Now is it just me, or does it seem rather strange, not to say inappropriate, to regard the provision of public services as monopolies that need to be broken up? And is it not a logical next step from this idea is to regard government itself as a monopoly that needs to be broken-up?

Once upon a time we had government's that believed in the creation of state monopolies and so we nationalised industries in areas such as coal, steel, and airlines. I think we all realise now that this was a silly idea and breaking up these monopolies was a sensible thing to do. But the manufacture of steel is not the same thing as provision of public education or healthcare. Indeed the provision of private education and healthcare is not the same thing as the the provision of public education or healthcare.
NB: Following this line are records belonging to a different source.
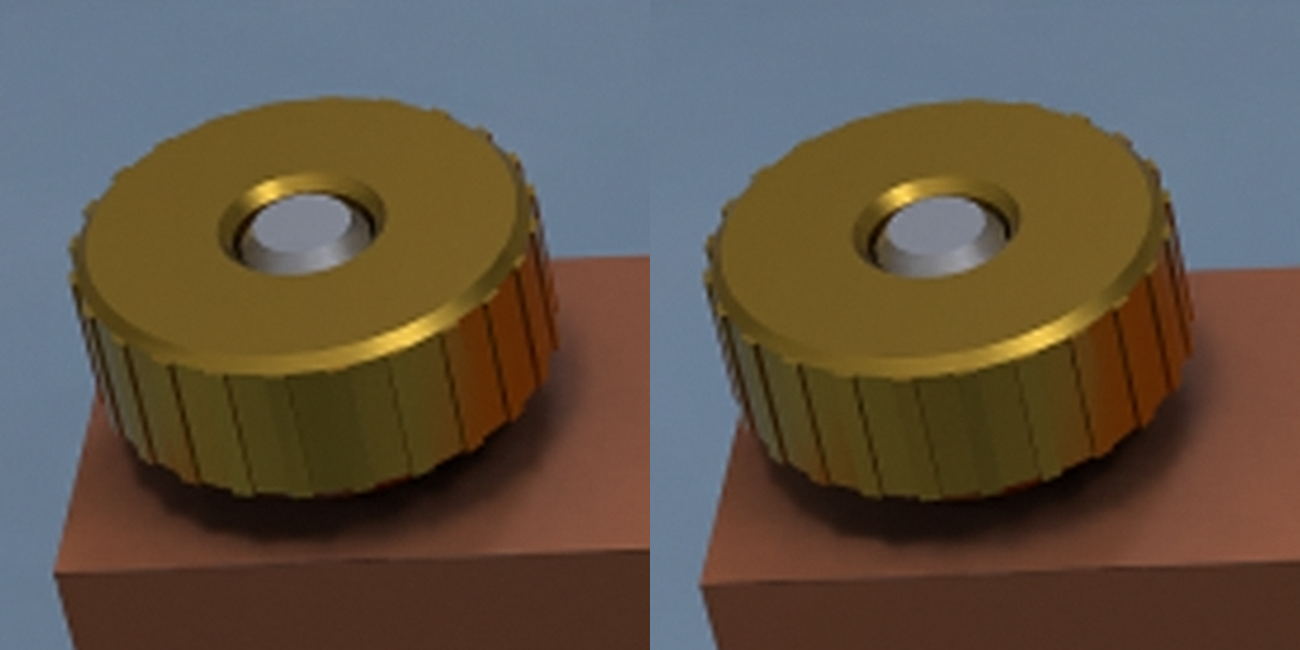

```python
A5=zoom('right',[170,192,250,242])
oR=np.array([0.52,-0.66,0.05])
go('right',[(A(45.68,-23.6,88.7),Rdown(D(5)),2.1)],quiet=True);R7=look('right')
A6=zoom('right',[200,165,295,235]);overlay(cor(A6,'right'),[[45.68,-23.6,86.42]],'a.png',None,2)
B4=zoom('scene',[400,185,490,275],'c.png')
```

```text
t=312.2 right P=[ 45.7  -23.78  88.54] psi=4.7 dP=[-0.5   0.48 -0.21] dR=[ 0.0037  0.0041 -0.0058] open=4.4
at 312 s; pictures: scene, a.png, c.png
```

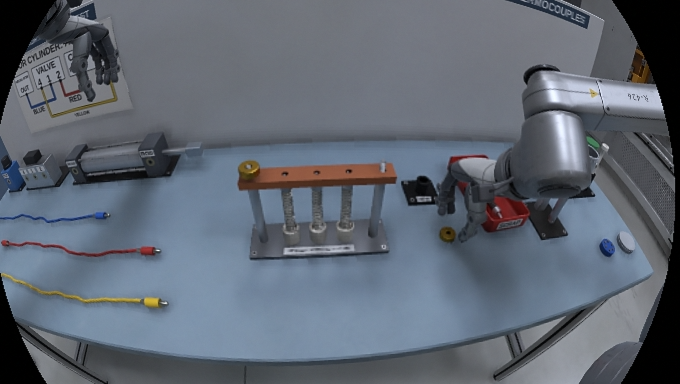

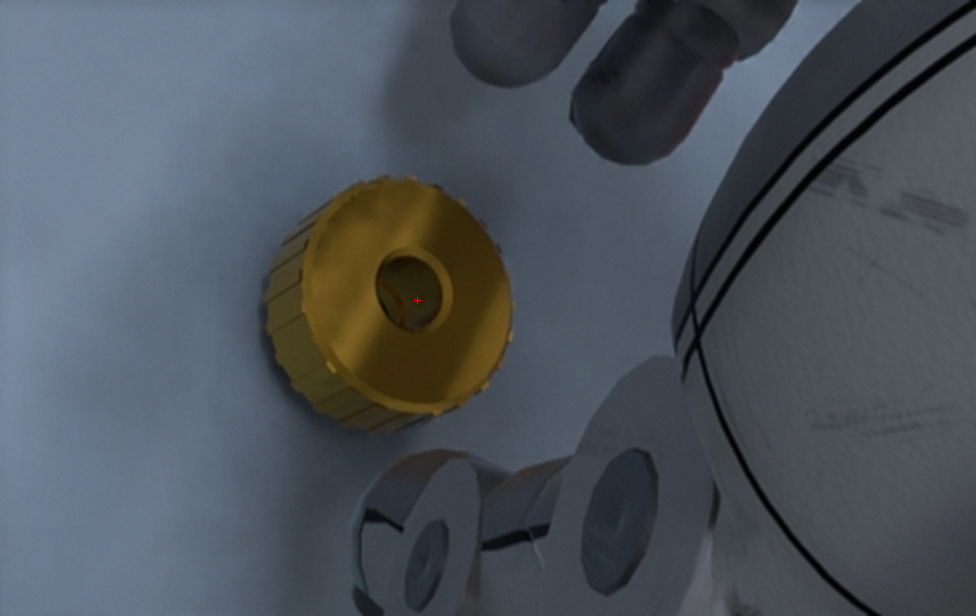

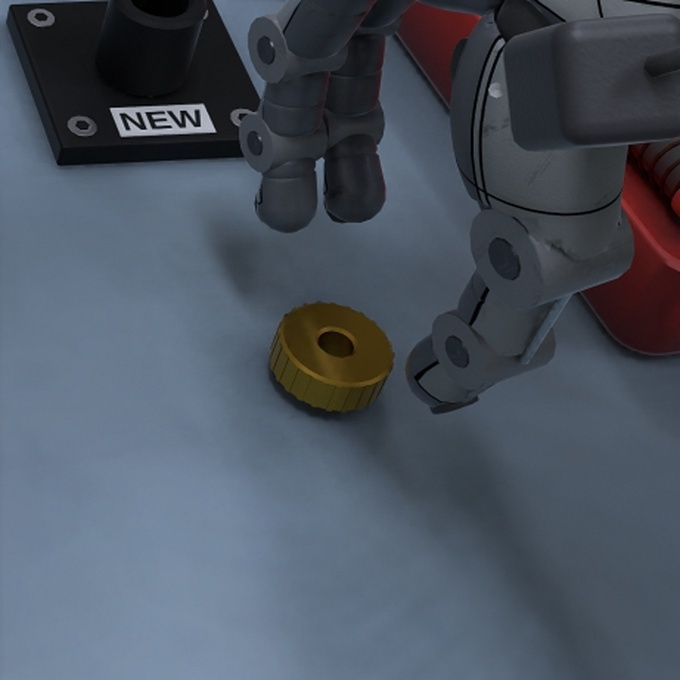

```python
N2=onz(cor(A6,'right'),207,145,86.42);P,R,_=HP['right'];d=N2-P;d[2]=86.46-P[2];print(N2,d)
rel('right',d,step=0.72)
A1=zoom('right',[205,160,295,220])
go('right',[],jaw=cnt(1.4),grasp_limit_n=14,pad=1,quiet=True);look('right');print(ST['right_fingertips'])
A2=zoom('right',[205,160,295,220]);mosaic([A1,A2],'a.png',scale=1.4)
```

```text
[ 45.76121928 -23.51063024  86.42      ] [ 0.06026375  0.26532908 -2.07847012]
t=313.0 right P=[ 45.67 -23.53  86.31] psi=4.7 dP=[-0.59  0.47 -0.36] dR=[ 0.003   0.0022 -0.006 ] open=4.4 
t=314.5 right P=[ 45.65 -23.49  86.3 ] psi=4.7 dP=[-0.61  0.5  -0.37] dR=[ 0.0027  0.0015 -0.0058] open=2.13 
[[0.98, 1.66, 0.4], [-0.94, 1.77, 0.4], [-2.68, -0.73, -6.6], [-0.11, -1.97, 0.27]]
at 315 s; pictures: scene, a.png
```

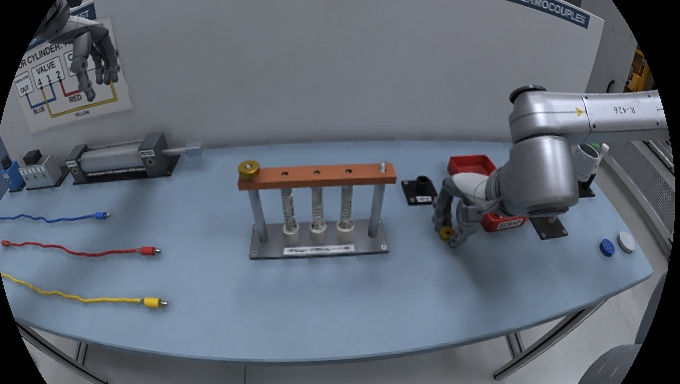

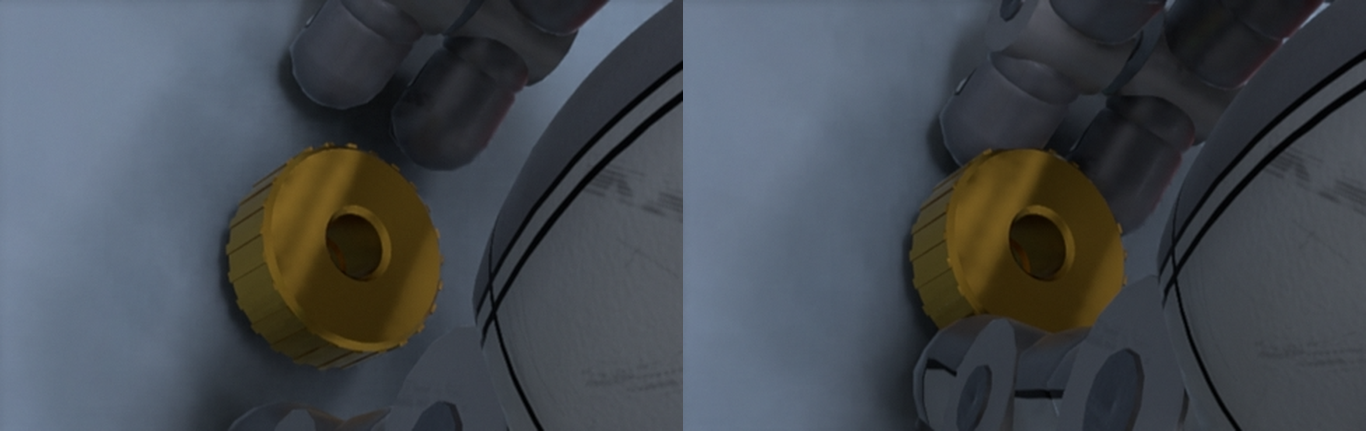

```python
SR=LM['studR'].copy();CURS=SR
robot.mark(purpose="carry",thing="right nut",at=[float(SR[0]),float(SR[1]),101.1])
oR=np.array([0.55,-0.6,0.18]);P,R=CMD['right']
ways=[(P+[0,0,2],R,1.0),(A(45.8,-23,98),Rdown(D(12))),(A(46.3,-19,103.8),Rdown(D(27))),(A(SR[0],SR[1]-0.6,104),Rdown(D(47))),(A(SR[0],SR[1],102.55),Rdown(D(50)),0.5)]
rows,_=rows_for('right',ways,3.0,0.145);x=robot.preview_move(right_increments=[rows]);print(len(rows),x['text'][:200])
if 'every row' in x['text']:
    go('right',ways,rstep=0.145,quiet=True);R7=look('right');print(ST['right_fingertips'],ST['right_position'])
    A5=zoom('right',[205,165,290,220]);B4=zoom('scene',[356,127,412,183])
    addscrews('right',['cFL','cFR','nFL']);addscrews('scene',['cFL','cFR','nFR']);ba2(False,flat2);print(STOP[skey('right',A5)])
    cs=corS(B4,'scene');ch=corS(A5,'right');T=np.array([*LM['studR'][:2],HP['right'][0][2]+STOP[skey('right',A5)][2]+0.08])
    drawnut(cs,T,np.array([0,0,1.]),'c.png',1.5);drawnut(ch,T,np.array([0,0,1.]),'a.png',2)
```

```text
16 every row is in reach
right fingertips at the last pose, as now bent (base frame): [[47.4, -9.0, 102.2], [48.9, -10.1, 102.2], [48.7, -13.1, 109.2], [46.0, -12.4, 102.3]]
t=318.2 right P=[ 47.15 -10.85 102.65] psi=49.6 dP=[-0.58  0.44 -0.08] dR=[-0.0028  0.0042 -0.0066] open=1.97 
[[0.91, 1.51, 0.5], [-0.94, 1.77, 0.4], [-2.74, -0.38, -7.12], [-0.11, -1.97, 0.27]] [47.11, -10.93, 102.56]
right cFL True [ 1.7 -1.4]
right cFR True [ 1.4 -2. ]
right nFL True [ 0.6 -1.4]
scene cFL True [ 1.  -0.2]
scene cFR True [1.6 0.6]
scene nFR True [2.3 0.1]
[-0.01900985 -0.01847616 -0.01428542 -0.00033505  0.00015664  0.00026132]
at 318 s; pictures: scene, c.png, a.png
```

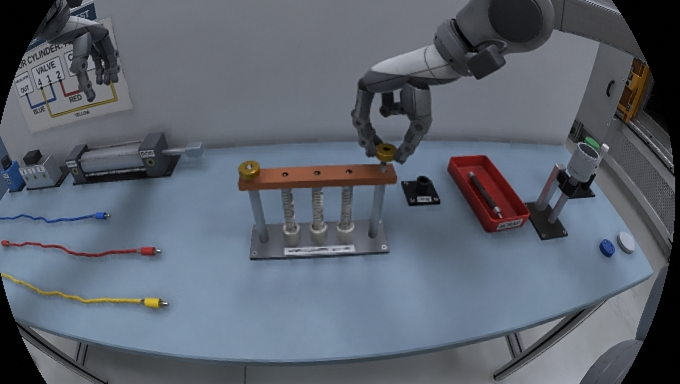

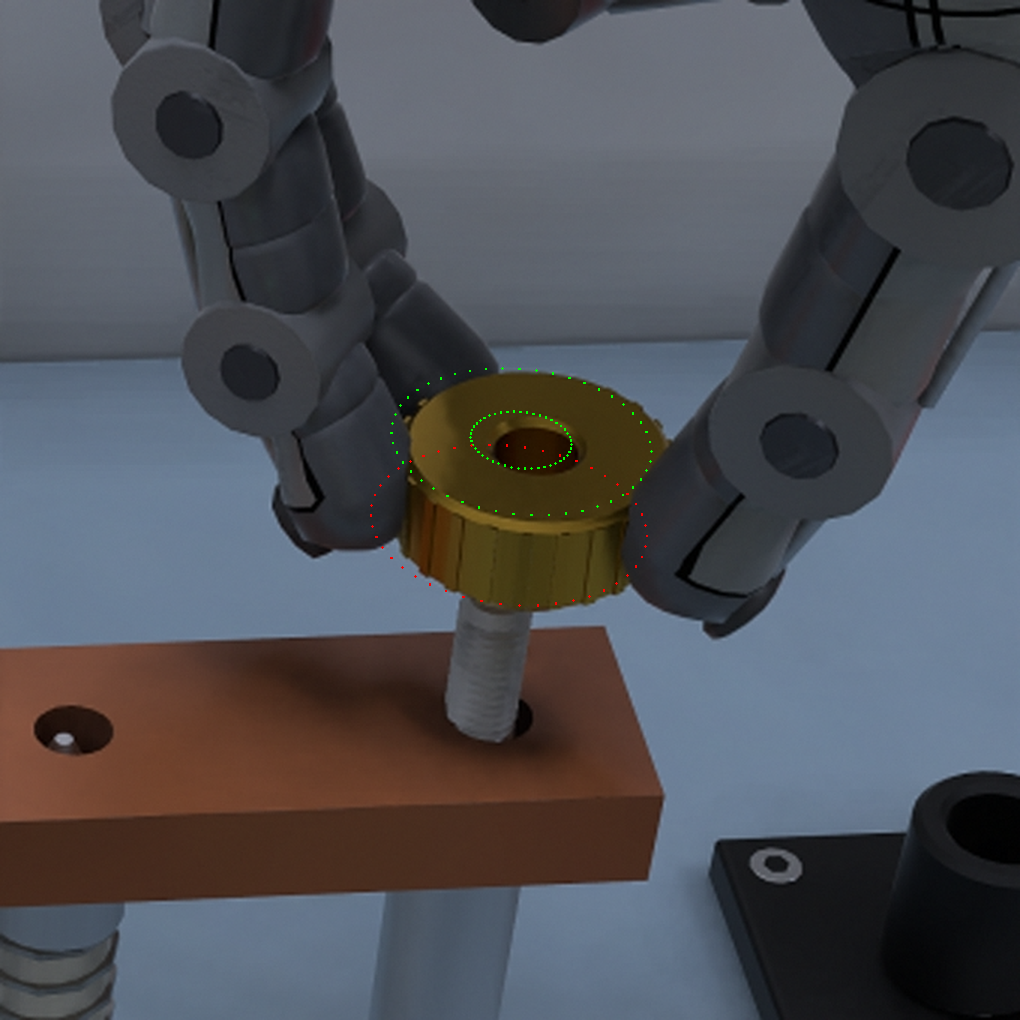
In the private sector, monopolies are bad things and you need governments to provide the regulation that stops them from forming or breaks them up. But the public sector is different. The only reason we need to have a public sector is to provide services or infrastructures that cannot be provided by the private sector, because the private sector is unable to satisfy important considerations such as equality of access irrespective of income or geography, or because the long-term nature of investment does doesn't fit within the relatively short-term commercial requirements of capital markets. The very nature of a public service is that it has to operate as a cohesive and linked-up whole. But what sort of mindset would see this requirement for cohesion as a monopoly? Systems that need management and constant improvement - yes. Monopolies to be broken - I don't think so.

Personally, I pay my taxes so that the secretary of state for education can focus on managing a system of public education - not so that he can break it up and effectively turn the whole thing into a fragmented mess of semi-regulated private education. That seems to be the worst of all worlds - an approach that restricts the operation of genuinely free markets and competition (because this would see education aligned against price and therefore wealth) yet which still requires the burden of bureaucracy to create and manage artificial markets and management systems.

Somewhat paradoxically, the move to break-up public services is actually creating new monopolies, or at the very least, potential cartels. A handful of companies, such as Serco, Carillion, G4S, and Capita now control large chunks of the delivery of public services. This creates all sorts of dangers, not least the potential for very cosy relationships and revolving doors between the senior management of these companies and government, policy advisers, civil servants and regulators. It is interesting to note that one of the leading providers of public services in employment, A4e (as in Action for Employment) has, as its director of strategy Jonty Olliff-Cooper, one of David Cameron's former close advisers in designing the 'The Big Society.' A4e to J4B (as in Jobs for the Boys) one might say. Nothing illegal in this of course, but this sort of thing doesn't make me feel comfortable and I suspect I am not alone in this.

Public education as, well, a managed system of public education. Yes, Prime Minister.